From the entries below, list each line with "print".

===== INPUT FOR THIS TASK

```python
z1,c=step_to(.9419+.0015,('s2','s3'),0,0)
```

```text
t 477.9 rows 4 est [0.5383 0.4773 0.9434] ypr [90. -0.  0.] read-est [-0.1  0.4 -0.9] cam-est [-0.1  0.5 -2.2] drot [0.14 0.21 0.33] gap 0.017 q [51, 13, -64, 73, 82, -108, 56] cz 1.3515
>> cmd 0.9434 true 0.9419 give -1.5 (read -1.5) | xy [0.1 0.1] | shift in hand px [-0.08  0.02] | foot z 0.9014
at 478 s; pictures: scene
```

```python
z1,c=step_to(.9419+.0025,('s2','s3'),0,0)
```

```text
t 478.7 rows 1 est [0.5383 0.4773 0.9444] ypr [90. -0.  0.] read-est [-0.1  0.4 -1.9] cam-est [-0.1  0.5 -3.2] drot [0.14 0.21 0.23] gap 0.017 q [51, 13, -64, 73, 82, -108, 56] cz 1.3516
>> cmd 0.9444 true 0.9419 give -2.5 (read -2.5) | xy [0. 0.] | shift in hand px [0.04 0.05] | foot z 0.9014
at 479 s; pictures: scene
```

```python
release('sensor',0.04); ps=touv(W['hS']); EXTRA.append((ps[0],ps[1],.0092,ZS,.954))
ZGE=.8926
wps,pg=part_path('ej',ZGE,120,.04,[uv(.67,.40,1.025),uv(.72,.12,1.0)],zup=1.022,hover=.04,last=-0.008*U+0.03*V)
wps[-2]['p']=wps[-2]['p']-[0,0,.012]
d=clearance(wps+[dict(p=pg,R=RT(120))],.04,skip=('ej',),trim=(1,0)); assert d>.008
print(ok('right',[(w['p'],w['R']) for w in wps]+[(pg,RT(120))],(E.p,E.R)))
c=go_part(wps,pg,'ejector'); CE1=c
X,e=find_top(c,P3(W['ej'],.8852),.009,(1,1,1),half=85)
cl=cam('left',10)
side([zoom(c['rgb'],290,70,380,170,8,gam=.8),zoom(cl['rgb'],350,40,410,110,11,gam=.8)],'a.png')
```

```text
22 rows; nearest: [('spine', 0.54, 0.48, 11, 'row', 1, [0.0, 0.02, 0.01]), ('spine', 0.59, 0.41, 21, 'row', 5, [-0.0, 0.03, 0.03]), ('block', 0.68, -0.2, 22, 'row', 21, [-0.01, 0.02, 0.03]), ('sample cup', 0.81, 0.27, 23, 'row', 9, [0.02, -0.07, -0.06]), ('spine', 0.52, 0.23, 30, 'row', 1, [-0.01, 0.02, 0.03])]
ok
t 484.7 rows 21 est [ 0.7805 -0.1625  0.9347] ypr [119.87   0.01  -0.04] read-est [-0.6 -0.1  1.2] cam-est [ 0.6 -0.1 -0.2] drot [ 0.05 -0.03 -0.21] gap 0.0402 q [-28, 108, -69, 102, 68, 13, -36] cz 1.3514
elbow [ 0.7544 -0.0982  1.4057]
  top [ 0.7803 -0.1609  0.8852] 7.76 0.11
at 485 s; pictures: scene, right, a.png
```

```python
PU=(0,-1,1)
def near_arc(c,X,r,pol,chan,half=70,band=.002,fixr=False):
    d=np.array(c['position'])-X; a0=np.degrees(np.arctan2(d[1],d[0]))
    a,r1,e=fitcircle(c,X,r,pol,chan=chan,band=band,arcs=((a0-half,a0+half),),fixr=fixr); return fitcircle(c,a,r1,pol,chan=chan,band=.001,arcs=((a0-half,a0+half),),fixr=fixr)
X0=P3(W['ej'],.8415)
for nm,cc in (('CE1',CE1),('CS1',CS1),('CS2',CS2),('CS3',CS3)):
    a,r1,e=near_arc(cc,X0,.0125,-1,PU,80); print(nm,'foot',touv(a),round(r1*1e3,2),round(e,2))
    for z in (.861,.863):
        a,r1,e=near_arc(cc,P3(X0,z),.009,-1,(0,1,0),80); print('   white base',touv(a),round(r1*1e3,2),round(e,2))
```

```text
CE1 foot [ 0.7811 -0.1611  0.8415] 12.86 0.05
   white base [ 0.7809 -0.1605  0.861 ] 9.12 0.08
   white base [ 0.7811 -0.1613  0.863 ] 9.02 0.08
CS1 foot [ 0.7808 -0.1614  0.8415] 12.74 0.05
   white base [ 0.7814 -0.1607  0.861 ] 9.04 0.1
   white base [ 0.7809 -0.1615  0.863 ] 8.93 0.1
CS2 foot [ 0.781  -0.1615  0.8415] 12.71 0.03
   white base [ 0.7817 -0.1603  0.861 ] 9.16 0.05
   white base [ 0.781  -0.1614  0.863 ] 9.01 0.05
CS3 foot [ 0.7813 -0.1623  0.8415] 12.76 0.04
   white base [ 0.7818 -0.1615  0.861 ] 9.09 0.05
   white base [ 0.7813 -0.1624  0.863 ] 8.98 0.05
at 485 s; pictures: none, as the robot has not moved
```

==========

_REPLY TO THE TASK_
print(ok('right',[(w['p'],w['R']) for w in wps]+[(pg,RT(120))],(E.p,E.R)))
    a,r1,e=near_arc(cc,X0,.0125,-1,PU,80); print(nm,'foot',touv(a),round(r1*1e3,2),round(e,2))
        a,r1,e=near_arc(cc,P3(X0,z),.009,-1,(0,1,0),80); print('   white base',touv(a),round(r1*1e3,2),round(e,2))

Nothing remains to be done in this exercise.